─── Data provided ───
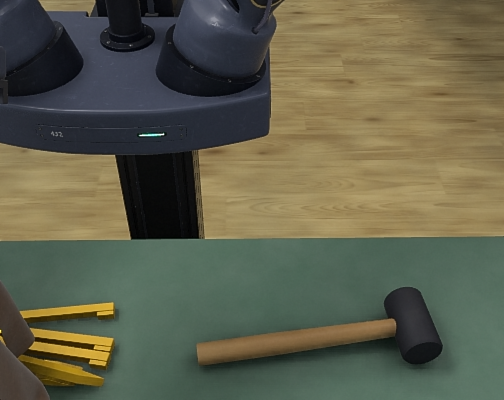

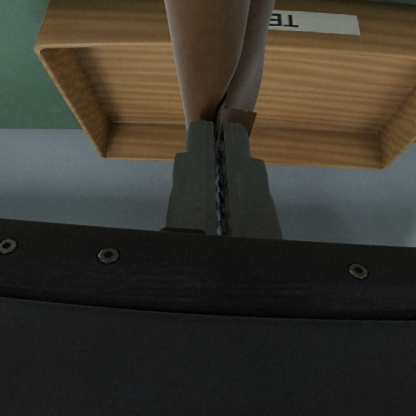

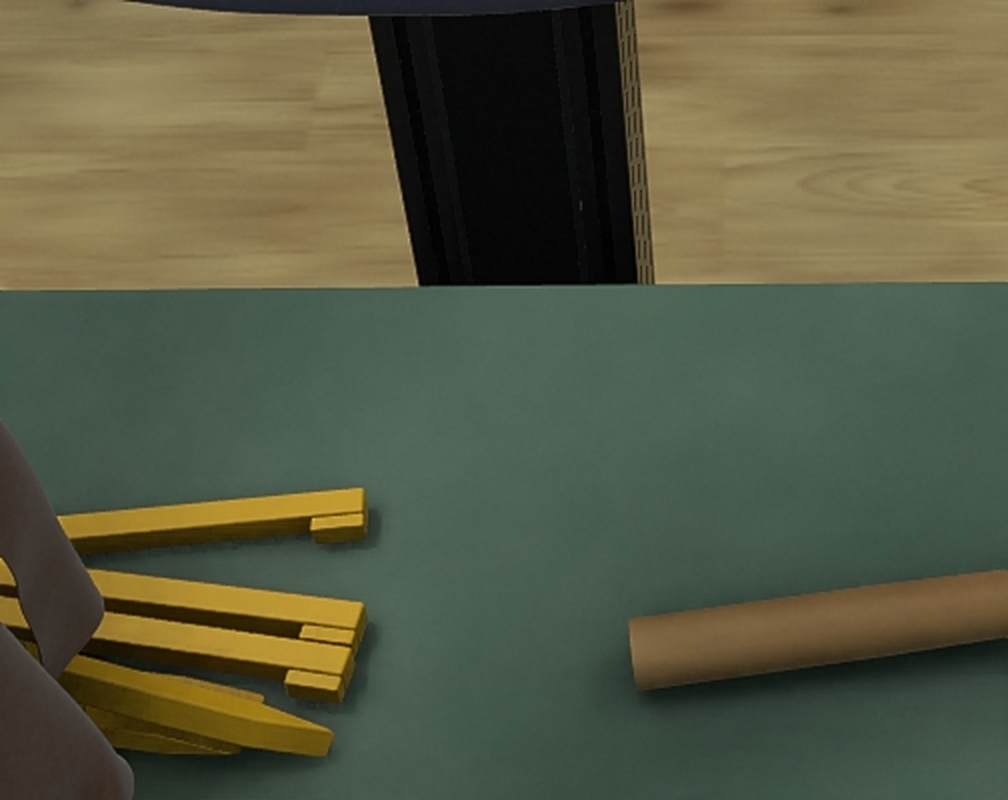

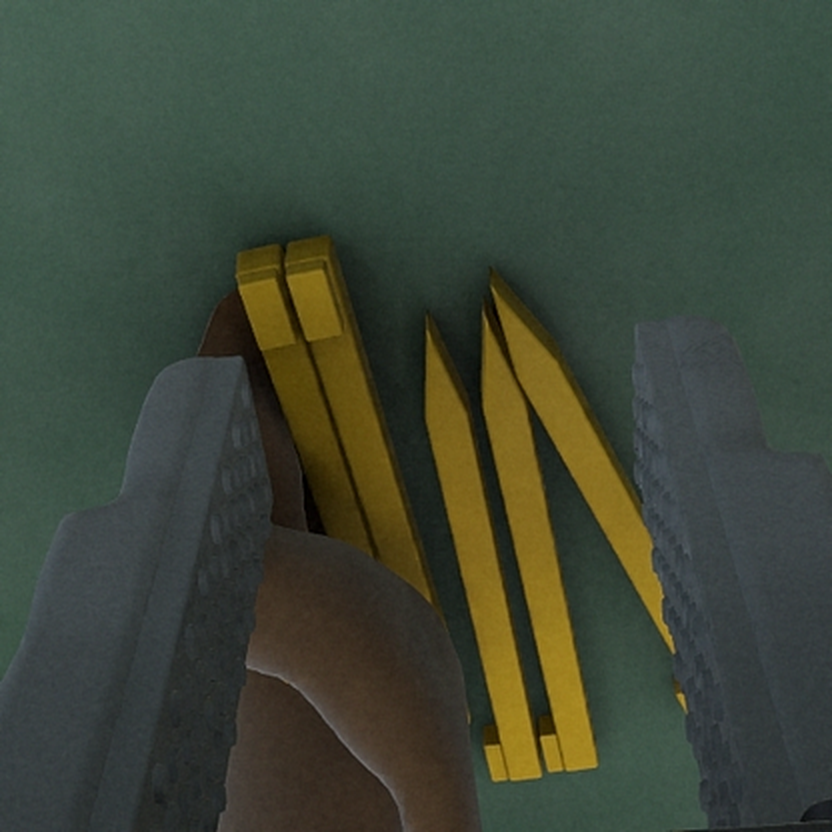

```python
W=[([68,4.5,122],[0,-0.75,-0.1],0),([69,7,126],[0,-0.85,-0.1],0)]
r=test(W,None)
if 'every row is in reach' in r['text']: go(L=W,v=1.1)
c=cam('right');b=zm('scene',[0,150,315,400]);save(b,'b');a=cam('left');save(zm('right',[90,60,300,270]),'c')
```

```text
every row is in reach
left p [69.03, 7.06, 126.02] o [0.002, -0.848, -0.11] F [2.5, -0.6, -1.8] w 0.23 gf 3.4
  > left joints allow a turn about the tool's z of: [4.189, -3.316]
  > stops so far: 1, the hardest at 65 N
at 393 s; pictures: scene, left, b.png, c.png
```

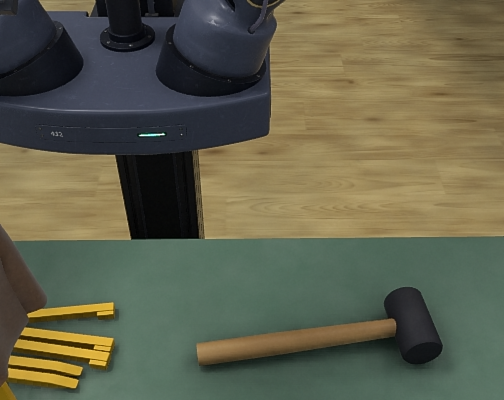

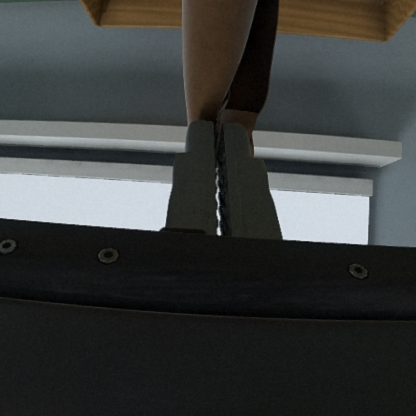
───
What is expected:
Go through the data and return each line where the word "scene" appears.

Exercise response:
c=cam('right');b=zm('scene',[0,150,315,400]);save(b,'b');a=cam('left');save(zm('right',[90,60,300,270]),'c')
at 393 s; pictures: scene, left, b.png, c.png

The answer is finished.